It’s here where workout fiend Pacquiao was transformed from a Filipino boxing sensation into the world’s top pound-for-pound fighter under the direction of Roach, who has owned and operated Wild Card since 1994.

Back then, Roach was working in Las Vegas, but actor Mickey Rourke was exploring a boxing career and urged the former journeyman boxer to train him here. So Roach opened the club in this small Hollywood location.

Boxing gyms are by nature gritty, and Wild Card is no different with its worn carpet and small changing room that barely allows Pacquiao to stretch his legs while sitting.

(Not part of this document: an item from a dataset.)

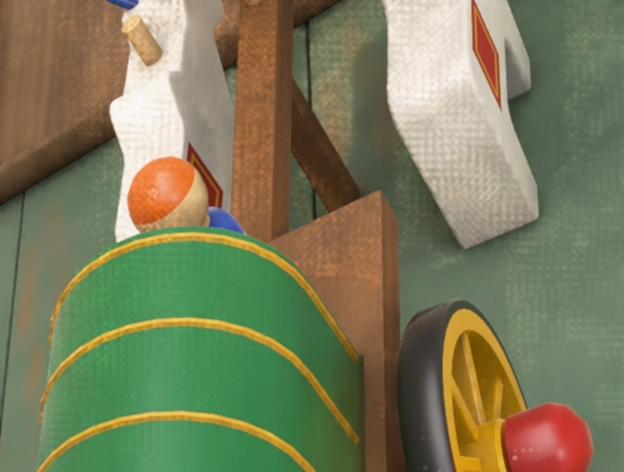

A few fights ago, Roach tried to train Pacquiao at a beachside facility in the Philippines, but the local fans created “a lot of invitations and distractions,” Pacquiao said, and it was decided Wild Card was the best home base for his fighter.

In December, the 30-year-old Pacquiao (48-3-2, 36 knockouts) clinched 2008 fighter and trainer of the year recognition for himself and Roach, respectively, when he destroyed boxing legend Oscar De La Hoya and made the now-retired “Golden Boy” quit before the ninth round of their bout.

Junior Pineda, of Filipino descent and a Pacquiao fan visiting Wild Card from Cerritos, said, “Manny had already achieved God-like status before that with us.”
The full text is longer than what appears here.